Companies are scored on two metrics: 1. "People," which evaluates things like gender equality in leadership and treatment of LGBT employees; and 2. "Planet," which examines whether companies implement eco-friendly practices. Aspiration clients can use the company's app to view the scores of their past purchases. These scores are also aggregated each month to produce a score for the client themselves.

"You’ll be able to make decisions in terms of thinking about, as you’re shopping on a day to day basis, not only the cost, quality, and convenience of the place you’re shopping, but the conscience as well," Andrei Cherny, Aspiration's CEO, tells Bustle.

The idea of ranking companies based on business practices is not new. The Human Rights Campaign, an LGBT rights group, produces an annual Corporate Equality Index, which rates companies on their treatment of LGBT employees.

Aspiration

Like the Corporate Equality Index, AIM "People" scores will factor in whether a company offers sufficient LGBT protections, Cherny says. "'People' would be dimensions like benefits for employees, relative pay of employees to CEO, LGBT protections, and so on. 'Planet' would be... reducing waste or greenhouse gas emissions and so on."

Data for AIM scores comes from private sector data sources and is fed into Aspiration's own algorithm, which ultimately calculates the scores.

However, these scores are not set in stone. Companies will be allowed to appeal their scores with Aspiration, Cherny says, if they feel that they have been inaccurately assessed. At launch, only major retailers will have AIM scores, but Cherny tells Bustle that small businesses will be able to have their own scores added by contacting the company and providing information about their business practices: "We are building in a way for local retailers and merchants to be able to self-report their own scores so that they're not penalized for being part of the app... we'll mark that that's self-reported data and do spot checks."
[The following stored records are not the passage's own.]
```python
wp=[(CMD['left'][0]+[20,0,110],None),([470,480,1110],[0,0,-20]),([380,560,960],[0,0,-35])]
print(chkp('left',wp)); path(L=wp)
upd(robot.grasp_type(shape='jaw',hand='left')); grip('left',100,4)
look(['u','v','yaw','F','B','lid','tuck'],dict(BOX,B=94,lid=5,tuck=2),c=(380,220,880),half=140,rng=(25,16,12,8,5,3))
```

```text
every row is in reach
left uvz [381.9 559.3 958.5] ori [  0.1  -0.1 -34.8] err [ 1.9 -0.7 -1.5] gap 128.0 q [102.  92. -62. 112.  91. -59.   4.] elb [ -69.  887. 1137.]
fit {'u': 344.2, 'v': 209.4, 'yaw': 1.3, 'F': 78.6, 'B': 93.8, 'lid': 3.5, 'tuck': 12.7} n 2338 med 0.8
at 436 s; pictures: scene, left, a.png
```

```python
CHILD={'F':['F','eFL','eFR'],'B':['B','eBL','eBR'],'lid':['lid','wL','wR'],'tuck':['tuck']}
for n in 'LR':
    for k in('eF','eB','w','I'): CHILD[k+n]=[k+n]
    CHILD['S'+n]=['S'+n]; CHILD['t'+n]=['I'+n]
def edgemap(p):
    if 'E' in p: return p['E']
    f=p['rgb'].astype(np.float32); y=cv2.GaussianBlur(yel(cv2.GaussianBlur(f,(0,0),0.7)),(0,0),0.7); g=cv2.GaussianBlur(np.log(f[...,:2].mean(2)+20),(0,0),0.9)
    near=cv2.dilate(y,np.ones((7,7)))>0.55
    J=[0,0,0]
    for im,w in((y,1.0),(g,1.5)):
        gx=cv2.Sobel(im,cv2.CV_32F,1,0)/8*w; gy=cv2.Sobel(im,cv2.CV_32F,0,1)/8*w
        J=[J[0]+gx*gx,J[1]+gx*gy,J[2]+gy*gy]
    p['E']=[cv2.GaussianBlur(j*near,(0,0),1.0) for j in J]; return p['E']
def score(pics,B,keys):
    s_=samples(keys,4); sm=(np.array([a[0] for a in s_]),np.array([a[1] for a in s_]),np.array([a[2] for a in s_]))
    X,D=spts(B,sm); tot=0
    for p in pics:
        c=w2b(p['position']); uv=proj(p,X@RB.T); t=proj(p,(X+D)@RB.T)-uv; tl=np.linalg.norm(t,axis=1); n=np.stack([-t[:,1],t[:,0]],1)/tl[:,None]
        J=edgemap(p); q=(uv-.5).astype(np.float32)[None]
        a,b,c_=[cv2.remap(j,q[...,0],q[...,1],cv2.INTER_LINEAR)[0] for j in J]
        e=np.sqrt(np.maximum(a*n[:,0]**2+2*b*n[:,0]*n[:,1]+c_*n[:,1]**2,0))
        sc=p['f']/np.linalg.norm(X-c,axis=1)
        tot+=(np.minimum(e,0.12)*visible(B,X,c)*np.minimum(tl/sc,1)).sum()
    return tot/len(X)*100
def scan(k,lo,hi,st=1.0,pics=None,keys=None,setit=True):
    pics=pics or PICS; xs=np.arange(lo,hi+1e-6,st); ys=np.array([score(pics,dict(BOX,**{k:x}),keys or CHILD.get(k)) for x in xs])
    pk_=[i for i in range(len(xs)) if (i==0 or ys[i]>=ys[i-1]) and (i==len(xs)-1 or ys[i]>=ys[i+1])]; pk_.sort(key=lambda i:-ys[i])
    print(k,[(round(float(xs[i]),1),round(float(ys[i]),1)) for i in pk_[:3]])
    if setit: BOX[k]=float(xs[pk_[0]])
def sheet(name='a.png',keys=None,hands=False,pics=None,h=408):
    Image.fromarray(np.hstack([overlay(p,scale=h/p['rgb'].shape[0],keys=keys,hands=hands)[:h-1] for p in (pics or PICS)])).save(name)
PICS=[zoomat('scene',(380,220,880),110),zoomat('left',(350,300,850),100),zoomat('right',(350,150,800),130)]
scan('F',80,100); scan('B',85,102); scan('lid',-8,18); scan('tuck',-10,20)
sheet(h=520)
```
It'll force them to start acting even better when it comes to their employees or when it comes to the environment.

After a career in politics and law that included work with Elizabeth Warren during her time as a Harvard Law School professor, Cherny founded Aspiration in order to create "a financial firm with a conscience," he says.

In addition to offering a pay-what-you-like fee structure and a promise to donate ten cents of every dollar of revenue to microloan charities like Accion, Aspiration has also divested from companies that don't meet their political and social values. "Our core investment fund is 100 percent fossil fuel free, 100 percent firearm free," Cherny says. "We invest in companies with really strong environmental practices, employee practices." The Women's March recommended Aspiration in a list of banks and investment firms that are divested from the Dakota Access Pipeline.

Ultimately, Cherny says he hopes that the implementation of a quantifiable metric for good business practices will encourage companies to treat their employees better and use more sustainable business practices. "People are spending 36 billion dollars a day as consumers," he says. "Shifting a relatively small amount of that will get the attention of companies, and it'll force them to start acting even better when it comes to their employees or when it comes to the environment."